Yes, you are one of us now
There is talk of a woodcraft folk group starting up near us and I am interested in taking my DDs. One of the things that puts me off scouts/brownies is the religious aspect as I don't think it would be fair to ask DD1 to make a promise that she didn't fully understand or perhaps didn't mean.
I don't know if Woodcraft folk have any woo beliefs or anything like that, I'd have to look into it more. I'm sure there was a thread a while back saying that they were some sort of communist recruitment programme
Another option I am looking into is St John's Ambulance Badgers which sounds fab but I'm not sure if there is a local one.
Uh Oh, it's official then! . The religious aspect is what the other thread was talking about-it gives me the willies a bit too and I was surprised that it's still part of the Scout movement-at least to the degree where they've supposedly banned a boy for refusing to say the religious part of the oath. I couldn't see any religious (or commie!) stuff on the woodcraft webpage though it may be a tad tree weaving for some!
I haven't used Woodcraft Folk, but have spoken to some parents who sent their children to it weekly. I was told that parents have to be more involved than in the Scouts, usually taking it in turns to run the group every week and all going camping together. It is non-religious and pacifist.
I looked into the Woodcraft Folk for DD but there weren't any branches near us. They have socialist origins, although like Scouts with religion, I guess how evident that is varies from group to group.
I looked into Badgers for DD but all local groups were full. She's just sort of started SJA Cadets (which Badgers go up to when they're 10 or 11), which is great. Badgers don't have to mention God, but the Cadets have to pledge loyalty to God and Queenie. St John Ambulance was founded by the knights of the order of St John, and it's a quasi-military, christian organisation. It doesn't bother me, tbh; I told DD that she could take it to mean 'my god' and she said she'd pick an Egytian/Roman god/goddess.

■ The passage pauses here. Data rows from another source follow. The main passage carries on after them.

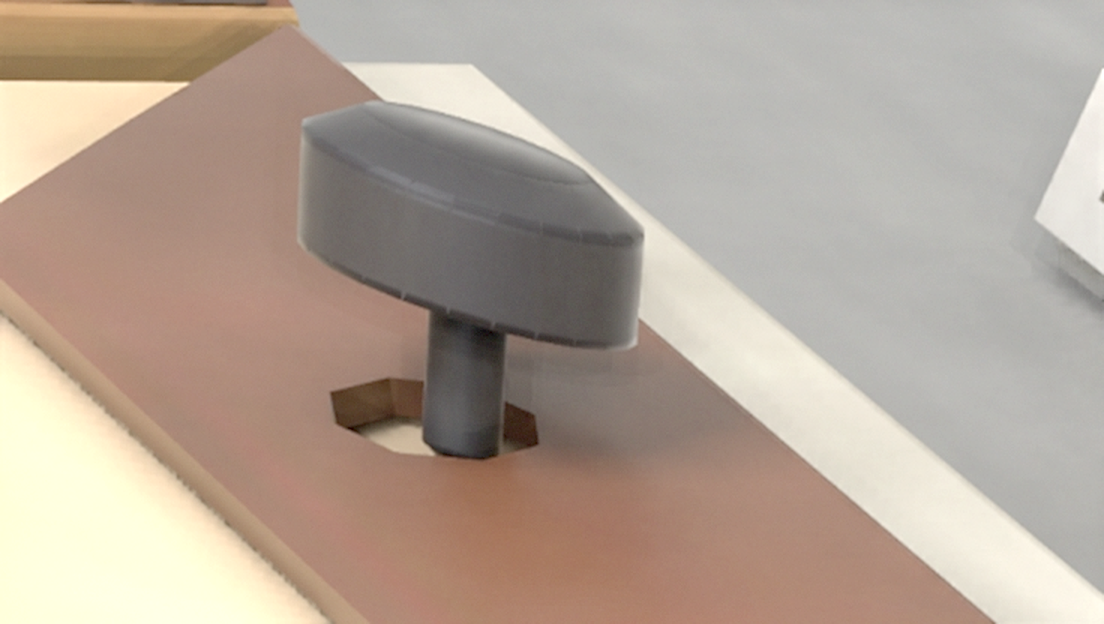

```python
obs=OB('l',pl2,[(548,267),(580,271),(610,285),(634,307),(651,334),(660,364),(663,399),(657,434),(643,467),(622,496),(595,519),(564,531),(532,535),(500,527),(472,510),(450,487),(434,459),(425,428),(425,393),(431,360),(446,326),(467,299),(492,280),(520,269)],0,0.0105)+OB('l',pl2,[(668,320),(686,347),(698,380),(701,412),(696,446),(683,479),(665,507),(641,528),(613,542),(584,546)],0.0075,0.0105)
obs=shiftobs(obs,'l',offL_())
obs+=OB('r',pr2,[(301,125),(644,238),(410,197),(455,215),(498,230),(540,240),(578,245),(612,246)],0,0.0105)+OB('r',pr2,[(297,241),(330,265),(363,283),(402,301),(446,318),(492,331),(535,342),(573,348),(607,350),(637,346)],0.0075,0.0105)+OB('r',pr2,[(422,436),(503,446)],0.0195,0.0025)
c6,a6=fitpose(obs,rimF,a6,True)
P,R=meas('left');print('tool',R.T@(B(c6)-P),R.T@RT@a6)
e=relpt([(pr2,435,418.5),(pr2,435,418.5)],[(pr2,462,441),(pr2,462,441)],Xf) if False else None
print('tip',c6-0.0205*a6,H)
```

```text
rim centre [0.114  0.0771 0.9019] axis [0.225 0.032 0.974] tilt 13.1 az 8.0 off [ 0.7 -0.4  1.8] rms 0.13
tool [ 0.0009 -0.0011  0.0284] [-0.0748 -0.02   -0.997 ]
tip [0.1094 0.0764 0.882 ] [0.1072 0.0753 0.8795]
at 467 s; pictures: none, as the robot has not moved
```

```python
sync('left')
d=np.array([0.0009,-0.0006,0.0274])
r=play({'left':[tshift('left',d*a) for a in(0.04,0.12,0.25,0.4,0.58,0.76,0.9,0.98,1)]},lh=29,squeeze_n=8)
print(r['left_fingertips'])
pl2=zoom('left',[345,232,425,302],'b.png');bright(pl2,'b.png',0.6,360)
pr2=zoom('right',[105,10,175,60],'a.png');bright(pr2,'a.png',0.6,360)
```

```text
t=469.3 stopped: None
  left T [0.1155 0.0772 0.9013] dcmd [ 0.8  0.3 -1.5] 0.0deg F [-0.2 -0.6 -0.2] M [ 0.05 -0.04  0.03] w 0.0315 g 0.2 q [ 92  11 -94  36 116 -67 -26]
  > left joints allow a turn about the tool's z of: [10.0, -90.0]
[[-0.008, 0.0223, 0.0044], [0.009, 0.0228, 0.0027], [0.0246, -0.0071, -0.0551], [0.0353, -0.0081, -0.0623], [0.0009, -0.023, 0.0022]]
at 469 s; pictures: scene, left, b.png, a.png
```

Just to let you know that if your DC starts Badgers and wants to go up through Cadets, you'll run up against the christian/monarchist issue. Great first aid training and wide range of interesting and subsidised activities though!
Woodcraft Folk definitely not religious, btw, but there are strong political undertones. There was a thread on MN on scouts vs WF, if you search. That's where I found out about Badgers.
Woodcraft Folk was set up as an alternative to the military background of the Scouts and Guides, and tends to only exist in areas where there is a strong socialist tradition. I gather they do much the same things as scouts/guides.
I've never had a problem with dds swearing to do their duty to the Queen and their God, probably a good thing as I suspect Woodcraft Folk nearest branch is probably many many miles away... <deepest blue rural England here>
The religious/monarchist obligation sits very lightly on most scout/guide troops.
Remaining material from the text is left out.